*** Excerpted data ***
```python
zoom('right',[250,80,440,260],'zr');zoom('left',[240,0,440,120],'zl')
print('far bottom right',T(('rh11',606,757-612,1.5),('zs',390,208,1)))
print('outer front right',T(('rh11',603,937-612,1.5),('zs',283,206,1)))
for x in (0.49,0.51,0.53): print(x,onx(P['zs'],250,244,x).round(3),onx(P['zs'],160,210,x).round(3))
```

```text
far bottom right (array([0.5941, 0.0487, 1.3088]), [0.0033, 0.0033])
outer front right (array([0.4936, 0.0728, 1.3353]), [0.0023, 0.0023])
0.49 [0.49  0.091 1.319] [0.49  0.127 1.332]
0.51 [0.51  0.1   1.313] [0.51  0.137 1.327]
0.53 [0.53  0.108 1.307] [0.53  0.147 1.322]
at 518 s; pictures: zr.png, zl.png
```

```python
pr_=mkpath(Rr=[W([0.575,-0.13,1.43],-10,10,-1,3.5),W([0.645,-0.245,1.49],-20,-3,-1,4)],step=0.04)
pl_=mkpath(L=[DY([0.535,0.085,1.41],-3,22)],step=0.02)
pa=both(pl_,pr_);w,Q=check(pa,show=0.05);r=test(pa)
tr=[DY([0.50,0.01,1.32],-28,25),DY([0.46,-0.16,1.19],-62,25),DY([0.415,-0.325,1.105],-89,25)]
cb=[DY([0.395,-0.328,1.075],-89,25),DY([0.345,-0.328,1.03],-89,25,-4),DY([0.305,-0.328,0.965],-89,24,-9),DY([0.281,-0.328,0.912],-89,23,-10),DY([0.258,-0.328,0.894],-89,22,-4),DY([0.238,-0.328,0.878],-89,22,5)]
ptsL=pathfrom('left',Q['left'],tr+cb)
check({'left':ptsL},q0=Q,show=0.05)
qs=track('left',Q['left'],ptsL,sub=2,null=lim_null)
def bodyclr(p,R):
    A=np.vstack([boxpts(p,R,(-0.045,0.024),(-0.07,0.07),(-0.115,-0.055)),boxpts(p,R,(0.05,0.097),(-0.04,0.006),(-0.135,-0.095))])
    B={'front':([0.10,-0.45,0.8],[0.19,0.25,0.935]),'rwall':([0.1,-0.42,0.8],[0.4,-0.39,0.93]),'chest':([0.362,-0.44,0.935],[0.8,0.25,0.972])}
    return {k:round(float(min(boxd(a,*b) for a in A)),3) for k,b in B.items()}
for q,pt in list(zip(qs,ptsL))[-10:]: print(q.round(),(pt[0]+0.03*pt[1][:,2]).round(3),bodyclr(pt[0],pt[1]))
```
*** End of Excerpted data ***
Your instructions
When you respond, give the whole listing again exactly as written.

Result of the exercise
```python
zoom('right',[250,80,440,260],'zr');zoom('left',[240,0,440,120],'zl')
print('far bottom right',T(('rh11',606,757-612,1.5),('zs',390,208,1)))
print('outer front right',T(('rh11',603,937-612,1.5),('zs',283,206,1)))
for x in (0.49,0.51,0.53): print(x,onx(P['zs'],250,244,x).round(3),onx(P['zs'],160,210,x).round(3))
```

```text
far bottom right (array([0.5941, 0.0487, 1.3088]), [0.0033, 0.0033])
outer front right (array([0.4936, 0.0728, 1.3353]), [0.0023, 0.0023])
0.49 [0.49  0.091 1.319] [0.49  0.127 1.332]
0.51 [0.51  0.1   1.313] [0.51  0.137 1.327]
0.53 [0.53  0.108 1.307] [0.53  0.147 1.322]
at 518 s; pictures: zr.png, zl.png
```

```python
pr_=mkpath(Rr=[W([0.575,-0.13,1.43],-10,10,-1,3.5),W([0.645,-0.245,1.49],-20,-3,-1,4)],step=0.04)
pl_=mkpath(L=[DY([0.535,0.085,1.41],-3,22)],step=0.02)
pa=both(pl_,pr_);w,Q=check(pa,show=0.05);r=test(pa)
tr=[DY([0.50,0.01,1.32],-28,25),DY([0.46,-0.16,1.19],-62,25),DY([0.415,-0.325,1.105],-89,25)]
cb=[DY([0.395,-0.328,1.075],-89,25),DY([0.345,-0.328,1.03],-89,25,-4),DY([0.305,-0.328,0.965],-89,24,-9),DY([0.281,-0.328,0.912],-89,23,-10),DY([0.258,-0.328,0.894],-89,22,-4),DY([0.238,-0.328,0.878],-89,22,5)]
ptsL=pathfrom('left',Q['left'],tr+cb)
check({'left':ptsL},q0=Q,show=0.05)
qs=track('left',Q['left'],ptsL,sub=2,null=lim_null)
def bodyclr(p,R):
    A=np.vstack([boxpts(p,R,(-0.045,0.024),(-0.07,0.07),(-0.115,-0.055)),boxpts(p,R,(0.05,0.097),(-0.04,0.006),(-0.135,-0.095))])
    B={'front':([0.10,-0.45,0.8],[0.19,0.25,0.935]),'rwall':([0.1,-0.42,0.8],[0.4,-0.39,0.93]),'chest':([0.362,-0.44,0.935],[0.8,0.25,0.972])}
    return {k:round(float(min(boxd(a,*b) for a in A)),3) for k,b in B.items()}
for q,pt in list(zip(qs,ptsL))[-10:]: print(q.round(),(pt[0]+0.03*pt[1][:,2]).round(3),bodyclr(pt[0],pt[1]))
```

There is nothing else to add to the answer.